22. Rahasia (Fael)

8 3 17
                                    

Pertama kali aku bertemu dengannya ketika gadis itu duduk di taman sembari memperhatikan anak kecil yang bermain. Gadis itu terlihat putus asa, tanpa sadar membuatku mendekatinya.

Siapa yang menduga, bahwa dialah sang bencana yang aku hindari sejak kematian Gia. Gadis terdekat yang adikku miliki, yang dia bohongi tentang kematiannya.

Awalnya, kupikir kami tidak akan bertemu lagi. Sayang semesta sepertinya tengah menghukumku. Siapa sangka, bukan, jika anak yang paling sering kuhindari ini malah tinggal di atap yang sama denganku.

Aku berusaha untuk menjauhinya, membuat jarak sejauh yang kumampu. Namun, kejadian hari itu menghancurkan semua usaha yang sudah aku lakukan sejak awal.

Saat itu, mata gadis itu berbinar dengan penuh pengharapan, membuat aku yang semula berniat menolak permintaannya membuang napas sebelum mengangguk.

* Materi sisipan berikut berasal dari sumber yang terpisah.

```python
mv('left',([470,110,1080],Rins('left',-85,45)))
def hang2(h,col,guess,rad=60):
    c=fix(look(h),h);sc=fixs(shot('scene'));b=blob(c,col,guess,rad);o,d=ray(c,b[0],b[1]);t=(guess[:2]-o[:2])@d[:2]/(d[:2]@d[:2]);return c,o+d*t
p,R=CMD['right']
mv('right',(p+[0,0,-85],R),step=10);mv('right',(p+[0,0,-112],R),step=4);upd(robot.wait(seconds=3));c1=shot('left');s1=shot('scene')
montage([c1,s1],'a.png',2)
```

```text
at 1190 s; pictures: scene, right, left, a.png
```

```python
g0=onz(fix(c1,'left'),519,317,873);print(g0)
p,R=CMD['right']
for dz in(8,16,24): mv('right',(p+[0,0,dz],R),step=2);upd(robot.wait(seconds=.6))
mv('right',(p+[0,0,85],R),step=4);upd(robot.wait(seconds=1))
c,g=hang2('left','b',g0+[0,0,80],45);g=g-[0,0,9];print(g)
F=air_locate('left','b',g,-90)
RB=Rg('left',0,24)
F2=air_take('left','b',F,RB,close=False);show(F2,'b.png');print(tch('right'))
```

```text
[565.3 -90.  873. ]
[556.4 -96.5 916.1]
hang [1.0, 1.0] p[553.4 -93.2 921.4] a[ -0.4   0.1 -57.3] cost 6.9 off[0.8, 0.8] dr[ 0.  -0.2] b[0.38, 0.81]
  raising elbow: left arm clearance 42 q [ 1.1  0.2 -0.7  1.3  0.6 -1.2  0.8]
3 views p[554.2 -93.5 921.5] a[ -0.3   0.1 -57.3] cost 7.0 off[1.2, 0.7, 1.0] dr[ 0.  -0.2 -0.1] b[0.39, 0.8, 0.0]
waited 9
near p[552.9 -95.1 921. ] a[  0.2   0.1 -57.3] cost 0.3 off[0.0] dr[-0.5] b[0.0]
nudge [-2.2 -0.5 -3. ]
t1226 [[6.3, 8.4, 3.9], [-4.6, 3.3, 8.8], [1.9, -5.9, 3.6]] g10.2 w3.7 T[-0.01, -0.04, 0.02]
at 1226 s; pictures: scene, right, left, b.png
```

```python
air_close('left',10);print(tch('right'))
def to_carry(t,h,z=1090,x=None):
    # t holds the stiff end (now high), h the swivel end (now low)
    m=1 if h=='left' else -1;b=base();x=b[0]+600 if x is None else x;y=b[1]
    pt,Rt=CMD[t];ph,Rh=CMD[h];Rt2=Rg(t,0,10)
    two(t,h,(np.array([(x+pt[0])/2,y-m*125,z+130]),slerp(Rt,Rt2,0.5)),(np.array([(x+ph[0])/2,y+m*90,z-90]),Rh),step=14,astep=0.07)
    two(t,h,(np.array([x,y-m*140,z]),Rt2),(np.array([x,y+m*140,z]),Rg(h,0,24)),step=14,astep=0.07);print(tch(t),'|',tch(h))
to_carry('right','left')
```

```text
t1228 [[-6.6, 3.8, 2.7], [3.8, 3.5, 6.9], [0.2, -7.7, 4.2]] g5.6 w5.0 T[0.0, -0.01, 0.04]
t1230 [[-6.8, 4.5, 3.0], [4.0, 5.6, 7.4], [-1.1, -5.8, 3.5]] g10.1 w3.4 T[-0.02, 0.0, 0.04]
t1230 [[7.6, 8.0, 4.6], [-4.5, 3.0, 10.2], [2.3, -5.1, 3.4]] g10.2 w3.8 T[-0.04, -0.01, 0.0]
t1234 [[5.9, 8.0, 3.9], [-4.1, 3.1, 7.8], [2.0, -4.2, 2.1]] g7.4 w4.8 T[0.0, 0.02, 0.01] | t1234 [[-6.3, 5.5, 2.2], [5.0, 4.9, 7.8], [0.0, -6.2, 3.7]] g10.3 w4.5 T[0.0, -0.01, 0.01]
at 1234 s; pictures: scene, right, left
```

Yah, tak apalah sesekali menuruti permintaan.

Awalnya, kupikir alasanku menurut padanya hanya karena kasihan. Anak ini kehilangan sahabatnya, tinggal jauh dari orang tuanya juga. Dia pasti kesepian.

Yah, setidaknya aku sempat berpikir begitu, sebelum rasa kesal dan jengkel memenuhi rongga dada saat melihatnya bersama si pembunuh.

Pemuda itu, berjalan tanpa rasa bersalah. Setelah sejak saat itu kami saling memandang dari kejauhan, Aru, tetap pura-pura tidak melakukan pembunuhan tersebut.

Semakin gadis itu mengorek informasi tentang Gia, semakin dekatlah dia dengan Aru. Tidak, aku tak ingin itu terjadi. Bukan berarti aku menyukainya, aku hanya tak ingin Cassa mengalami hal yang sama dengan Gia.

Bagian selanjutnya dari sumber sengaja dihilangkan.